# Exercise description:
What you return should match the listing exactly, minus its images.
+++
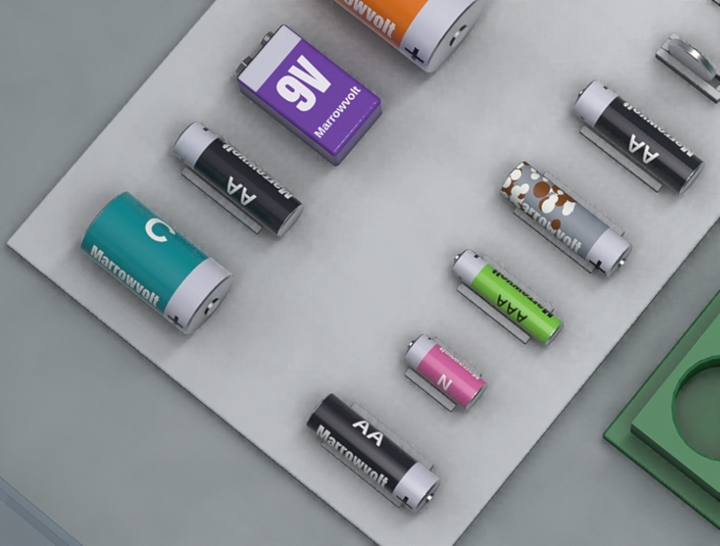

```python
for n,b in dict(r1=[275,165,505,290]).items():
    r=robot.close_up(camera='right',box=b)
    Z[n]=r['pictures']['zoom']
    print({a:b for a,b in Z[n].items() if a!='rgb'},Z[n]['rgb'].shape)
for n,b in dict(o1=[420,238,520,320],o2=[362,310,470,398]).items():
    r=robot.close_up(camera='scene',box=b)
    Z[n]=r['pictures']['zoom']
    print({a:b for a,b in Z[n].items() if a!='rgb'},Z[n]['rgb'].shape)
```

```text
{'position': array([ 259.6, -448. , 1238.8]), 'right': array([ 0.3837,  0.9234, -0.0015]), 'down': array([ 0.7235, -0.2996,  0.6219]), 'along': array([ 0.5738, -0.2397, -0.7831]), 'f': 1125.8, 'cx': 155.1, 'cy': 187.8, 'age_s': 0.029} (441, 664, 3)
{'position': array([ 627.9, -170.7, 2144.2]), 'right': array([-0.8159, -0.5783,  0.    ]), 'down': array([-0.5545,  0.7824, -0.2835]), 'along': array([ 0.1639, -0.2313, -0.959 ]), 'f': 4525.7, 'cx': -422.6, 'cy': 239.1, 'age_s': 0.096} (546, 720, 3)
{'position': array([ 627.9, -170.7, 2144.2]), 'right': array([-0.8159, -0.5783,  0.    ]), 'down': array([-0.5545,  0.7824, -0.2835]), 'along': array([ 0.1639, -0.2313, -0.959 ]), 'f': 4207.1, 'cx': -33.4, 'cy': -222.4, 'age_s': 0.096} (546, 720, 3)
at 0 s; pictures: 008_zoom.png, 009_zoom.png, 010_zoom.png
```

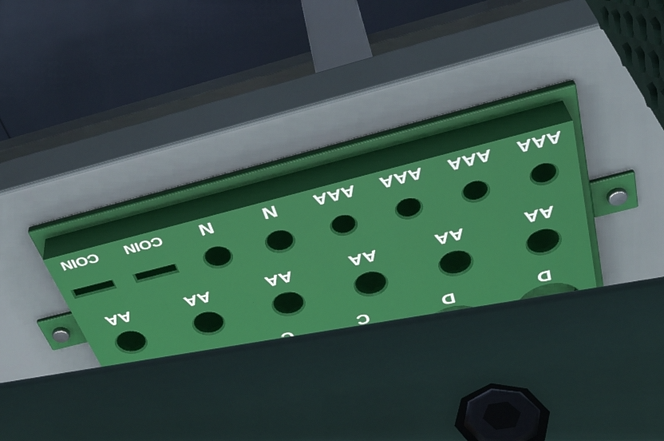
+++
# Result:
```python
for n,b in dict(r1=[275,165,505,290]).items():
    r=robot.close_up(camera='right',box=b)
    Z[n]=r['pictures']['zoom']
    print({a:b for a,b in Z[n].items() if a!='rgb'},Z[n]['rgb'].shape)
for n,b in dict(o1=[420,238,520,320],o2=[362,310,470,398]).items():
    r=robot.close_up(camera='scene',box=b)
    Z[n]=r['pictures']['zoom']
    print({a:b for a,b in Z[n].items() if a!='rgb'},Z[n]['rgb'].shape)
```

```text
{'position': array([ 259.6, -448. , 1238.8]), 'right': array([ 0.3837,  0.9234, -0.0015]), 'down': array([ 0.7235, -0.2996,  0.6219]), 'along': array([ 0.5738, -0.2397, -0.7831]), 'f': 1125.8, 'cx': 155.1, 'cy': 187.8, 'age_s': 0.029} (441, 664, 3)
{'position': array([ 627.9, -170.7, 2144.2]), 'right': array([-0.8159, -0.5783,  0.    ]), 'down': array([-0.5545,  0.7824, -0.2835]), 'along': array([ 0.1639, -0.2313, -0.959 ]), 'f': 4525.7, 'cx': -422.6, 'cy': 239.1, 'age_s': 0.096} (546, 720, 3)
{'position': array([ 627.9, -170.7, 2144.2]), 'right': array([-0.8159, -0.5783,  0.    ]), 'down': array([-0.5545,  0.7824, -0.2835]), 'along': array([ 0.1639, -0.2313, -0.959 ]), 'f': 4207.1, 'cx': -33.4, 'cy': -222.4, 'age_s': 0.096} (546, 720, 3)
at 0 s; pictures: 008_zoom.png, 009_zoom.png, 010_zoom.png
```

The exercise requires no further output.